Запах коричных булочек смел ее нехитрую оборону. Еще вчера красивый мальчик Глеб мог есть булки и даже помогать маме их печь. А может, он и не любил сладкое. Может, его мама жарила блины. А может, котлеты. Прямо как Варя – поджаристые и сочные. Или варила борщ. Вкус покоя и уютного дома. Вкус маминой стряпни. Вкус жизни. Словом, всего, что навеки теперь утеряно для Глеба. И только она, Уля, осталась в выигрыше. Первая вещица перекочевала в лапищи Гуса. И теперь можно праздновать это, пируя во время чужой чумы.
Уля выбрала самый сухой и черствый на вид хлеб, порезанный на неаппетитные ломтики, и заветренный кусок сыра. Было глупо так наказывать себя. Несоизмеримо с масштабами ее поступка. Но иначе не получалось. Гус снова оказался прав: дело сделано, и подло было бы отрицать, что она получила удовольствие от охоты.
– Вот и ешь теперь всухомятку, если кусок в горло полезет, охотница чертова, – зло ругалась Уля, топча грязь на дорожке к дому.

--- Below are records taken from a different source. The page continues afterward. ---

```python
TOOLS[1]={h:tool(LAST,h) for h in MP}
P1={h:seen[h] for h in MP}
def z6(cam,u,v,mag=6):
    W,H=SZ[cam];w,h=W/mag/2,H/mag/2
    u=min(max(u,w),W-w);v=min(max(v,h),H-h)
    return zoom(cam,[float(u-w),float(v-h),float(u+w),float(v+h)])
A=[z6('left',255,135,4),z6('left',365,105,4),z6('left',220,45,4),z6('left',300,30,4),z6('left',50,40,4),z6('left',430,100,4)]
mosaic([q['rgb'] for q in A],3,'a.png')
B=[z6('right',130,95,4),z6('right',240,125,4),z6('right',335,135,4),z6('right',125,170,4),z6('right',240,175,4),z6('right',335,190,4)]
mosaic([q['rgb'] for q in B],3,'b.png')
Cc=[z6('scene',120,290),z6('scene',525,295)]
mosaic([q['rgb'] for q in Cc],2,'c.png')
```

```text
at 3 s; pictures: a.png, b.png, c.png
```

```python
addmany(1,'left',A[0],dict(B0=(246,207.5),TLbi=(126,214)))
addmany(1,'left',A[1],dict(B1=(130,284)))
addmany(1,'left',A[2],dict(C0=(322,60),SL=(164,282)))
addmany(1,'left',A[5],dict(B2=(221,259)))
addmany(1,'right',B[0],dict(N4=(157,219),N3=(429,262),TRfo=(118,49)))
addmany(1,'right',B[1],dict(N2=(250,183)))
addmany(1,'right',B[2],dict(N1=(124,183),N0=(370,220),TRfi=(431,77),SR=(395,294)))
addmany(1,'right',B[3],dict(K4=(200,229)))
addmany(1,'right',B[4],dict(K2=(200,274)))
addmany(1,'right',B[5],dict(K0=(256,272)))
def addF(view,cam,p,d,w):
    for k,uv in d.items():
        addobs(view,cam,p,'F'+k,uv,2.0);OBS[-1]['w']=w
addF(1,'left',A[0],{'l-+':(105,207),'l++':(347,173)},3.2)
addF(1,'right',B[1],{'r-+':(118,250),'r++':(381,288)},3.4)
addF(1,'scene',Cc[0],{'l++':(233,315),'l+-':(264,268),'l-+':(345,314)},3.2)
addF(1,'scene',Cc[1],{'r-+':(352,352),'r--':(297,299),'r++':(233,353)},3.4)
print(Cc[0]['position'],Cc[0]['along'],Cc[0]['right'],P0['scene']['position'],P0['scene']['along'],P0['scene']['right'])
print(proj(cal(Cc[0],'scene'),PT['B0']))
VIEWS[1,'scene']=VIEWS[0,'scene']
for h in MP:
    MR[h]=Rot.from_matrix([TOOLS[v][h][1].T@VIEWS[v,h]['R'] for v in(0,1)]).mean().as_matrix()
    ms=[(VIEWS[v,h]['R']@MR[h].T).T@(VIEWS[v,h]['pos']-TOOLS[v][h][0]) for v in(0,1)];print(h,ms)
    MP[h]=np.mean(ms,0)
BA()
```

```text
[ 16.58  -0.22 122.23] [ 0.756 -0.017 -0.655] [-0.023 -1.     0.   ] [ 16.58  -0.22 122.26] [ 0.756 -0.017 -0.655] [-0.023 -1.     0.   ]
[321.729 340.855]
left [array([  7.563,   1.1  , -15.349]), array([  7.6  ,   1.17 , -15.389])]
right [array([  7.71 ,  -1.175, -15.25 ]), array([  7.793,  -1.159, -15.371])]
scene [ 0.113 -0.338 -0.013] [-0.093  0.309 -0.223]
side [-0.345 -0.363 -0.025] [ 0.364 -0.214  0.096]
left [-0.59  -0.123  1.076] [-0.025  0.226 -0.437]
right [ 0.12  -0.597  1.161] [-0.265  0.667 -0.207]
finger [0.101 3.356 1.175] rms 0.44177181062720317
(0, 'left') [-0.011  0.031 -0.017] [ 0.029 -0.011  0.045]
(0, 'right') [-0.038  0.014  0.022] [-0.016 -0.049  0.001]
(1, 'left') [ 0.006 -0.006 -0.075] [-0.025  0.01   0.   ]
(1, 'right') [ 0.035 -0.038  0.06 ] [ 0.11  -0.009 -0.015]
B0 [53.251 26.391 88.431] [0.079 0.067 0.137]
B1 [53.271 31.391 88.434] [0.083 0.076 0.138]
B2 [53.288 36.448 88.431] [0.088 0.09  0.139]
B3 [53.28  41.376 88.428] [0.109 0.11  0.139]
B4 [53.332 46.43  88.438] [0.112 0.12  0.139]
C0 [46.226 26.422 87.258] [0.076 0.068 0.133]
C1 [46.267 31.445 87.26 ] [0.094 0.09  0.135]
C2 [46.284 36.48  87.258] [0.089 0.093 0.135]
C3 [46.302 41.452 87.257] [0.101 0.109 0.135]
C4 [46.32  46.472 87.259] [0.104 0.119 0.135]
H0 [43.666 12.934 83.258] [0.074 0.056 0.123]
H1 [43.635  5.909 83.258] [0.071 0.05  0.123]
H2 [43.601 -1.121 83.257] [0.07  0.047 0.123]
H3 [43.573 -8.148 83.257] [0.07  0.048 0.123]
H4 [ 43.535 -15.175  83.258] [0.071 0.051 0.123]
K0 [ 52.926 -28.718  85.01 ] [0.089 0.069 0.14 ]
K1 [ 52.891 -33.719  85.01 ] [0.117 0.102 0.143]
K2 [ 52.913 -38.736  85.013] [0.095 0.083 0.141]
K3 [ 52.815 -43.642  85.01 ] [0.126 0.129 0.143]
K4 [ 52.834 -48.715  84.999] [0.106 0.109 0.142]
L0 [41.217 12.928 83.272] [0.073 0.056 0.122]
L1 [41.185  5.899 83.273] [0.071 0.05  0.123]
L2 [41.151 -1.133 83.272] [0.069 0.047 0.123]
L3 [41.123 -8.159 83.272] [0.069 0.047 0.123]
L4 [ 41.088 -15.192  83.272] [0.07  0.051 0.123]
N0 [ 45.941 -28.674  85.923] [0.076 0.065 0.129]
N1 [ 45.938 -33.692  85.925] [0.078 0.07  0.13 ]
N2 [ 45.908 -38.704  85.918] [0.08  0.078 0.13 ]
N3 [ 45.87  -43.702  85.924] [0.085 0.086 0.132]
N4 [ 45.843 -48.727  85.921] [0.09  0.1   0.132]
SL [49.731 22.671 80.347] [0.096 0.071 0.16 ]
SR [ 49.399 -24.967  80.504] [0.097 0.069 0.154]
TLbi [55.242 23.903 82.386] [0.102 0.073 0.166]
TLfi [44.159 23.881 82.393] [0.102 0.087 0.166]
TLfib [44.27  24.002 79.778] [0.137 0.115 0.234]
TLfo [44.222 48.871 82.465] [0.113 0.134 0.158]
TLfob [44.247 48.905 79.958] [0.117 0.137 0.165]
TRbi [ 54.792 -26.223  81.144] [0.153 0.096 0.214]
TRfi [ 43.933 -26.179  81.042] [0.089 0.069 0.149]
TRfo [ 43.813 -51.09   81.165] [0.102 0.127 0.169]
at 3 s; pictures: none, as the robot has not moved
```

Громкие голоса в квартире были слышны еще в подъезде. Кто-то спорил, то повышая голос, то начиная оглушительно шептать. Так умела лишь Наталья, и только в моменты наивысшего возбуждения. Для замечательного окончания дня не хватало скандала с соседками.
Лампочка под потолком освещала проход к комнатам, из двери кухни тоже лился яркий электрический свет. Там-то и разговаривал кто-то громкий и тяжелый. Звук шагов и лязг посуды, задетой неловким поворотом большого тела, выдавали Наталью с потрохами. Но соседка определенно была не одна. Конечно, с нее сталось бы вести разгоряченную беседу сама с собой, но второй, низкий голос было не спутать с привычным одиноким гудением. Уля замерла на пороге, прислушиваясь. Пройти мимо такого события было бы сродни игнорированию приземлившегося под окнами НЛО.
– И я ему говорю, – захлебываясь смехом, говорила Наталья. – Ты куда идешь-то? Очередь! А он… – Тут она сдавленно икнула. – «Мне только спросить, я на секундочку». А я ему… – И замолчала, наслаждаясь театральной паузой.
– Что? – Второй голос был мужским.
– А я ему дулю показала! – с восторгом ответила Наталья, к ее повизгиваниям прибавились сухие смешки, больше похожие на кашель. – И сама пошла! Что я, ждать буду? Пока он там свое хозяйство чешет?